The Long-Lived Plume of the Pacific Northwest PyroCb Event: MLS Observations and Modeling of Composition Evolution

On 12 August, 2017, smoke and other combustion products from intense wildfires in British Columbia and Washington state were lofted to the tropopause by pyroconvection and then rapidly advected northward. This plume, first observed by the Microwave Limb Sounder (MLS) on the Aura satellite a day later over northwest Canada, was extraordinary both in its unprecedented trace gas mixing ratios and in its persistent coherence as a relatively compact airmass as it was radiatively lofted to an altitude of 23 km (31 hPa) and advected around the globe over the ensuing three months.
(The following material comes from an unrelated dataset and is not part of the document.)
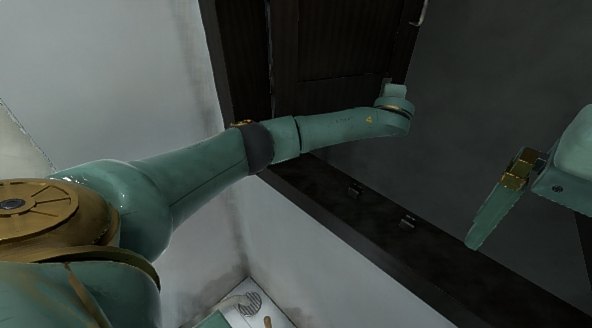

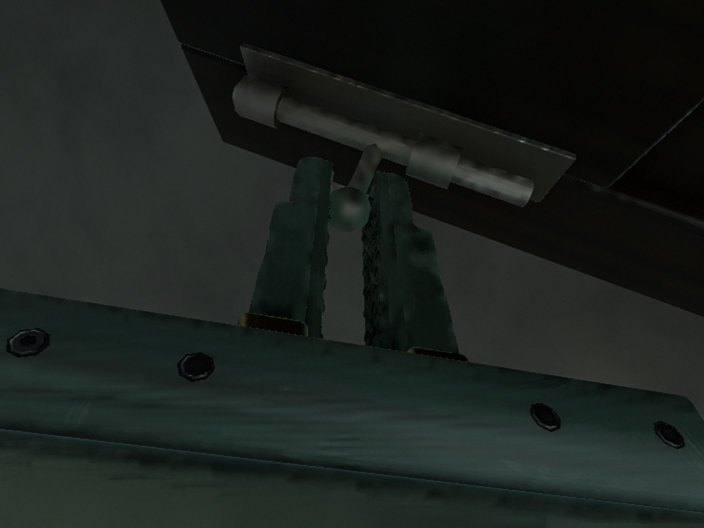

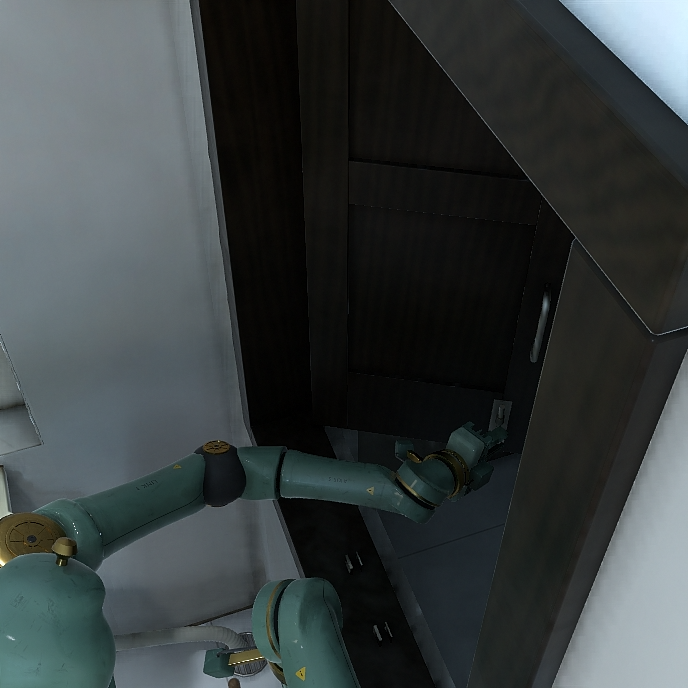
CO mixing ratios of 1600 ppbv at 215 hPa and 1100 ppbv at 147 hPa in the days immediately following the injection event are the highest seen at these levels in the 13-year MLS record. Water vapor mixing ratios of 19 ppmv at 100 hPa are also as high as any at this level in the record. The persistence of extremely high water vapor and CO in the plume as it evolved simplifies the tracking of the airmass and facilitates investigation of the evolution of correlated signatures in the plume of numerous trace gases measured by MLS, including ozone (O3), methyl cyanide (CH3CN), methyl chloride (CH3Cl), methanol (CH3OH), hydrogen cyanide (HCN), and chlorine monoxide (ClO). In this work, we use a sectional microphysics model, the Community Aerosol and Radiation Model for Atmospheres (CARMA), coupled with the NCAR/DOE Climate model (CESM) in conjunction with the MLS observations to study the dynamical and compositional evolution of the plume.